3. Build and Run Your Worker Node:

docker compose up --build -d

Your Allora Worker Node is now ready to handle requests for real-time cryptocurrency price predictions.

Key Steps:

• Model Loading: The pre-trained model is loaded into memory when the Flask app starts.
• Data Fetching: Historical data is retrieved for the requested cryptocurrency.
• Inference: The BiRNN model processes the data and outputs a predicted price.
• Response: The prediction is returned as a JSON response.

Full Code Sample:

• Full Code Sample Model.py: https://github.com/0xtnpxsgt/Allora-Comprehensive-Guide/blob/main/birnn_model.py
• Full Code Sample App.py: https://github.com/0xtnpxsgt/Allora-Comprehensive-Guide/blob/main/app.py

Conclusion

This guide covers the entire process of building, training, and deploying a BiRNN model for cryptocurrency price prediction.

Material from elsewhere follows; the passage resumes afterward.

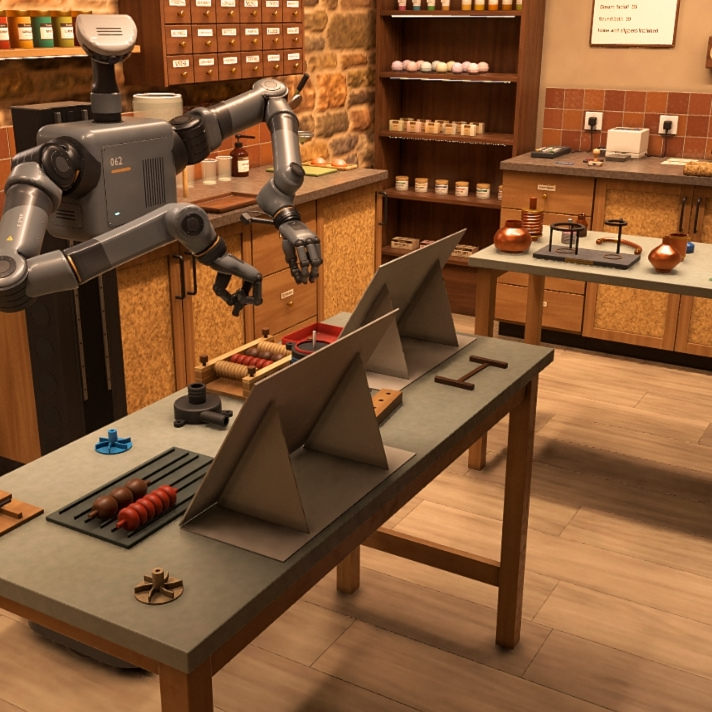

By following the steps outlined here, you can develop a robust model capable of making real-time predictions, potentially providing valuable insights into market trends. Deep learning models like BiRNNs offer powerful tools for time series prediction, and with proper tuning and integration, they can be highly effective even in volatile markets like cryptocurrency.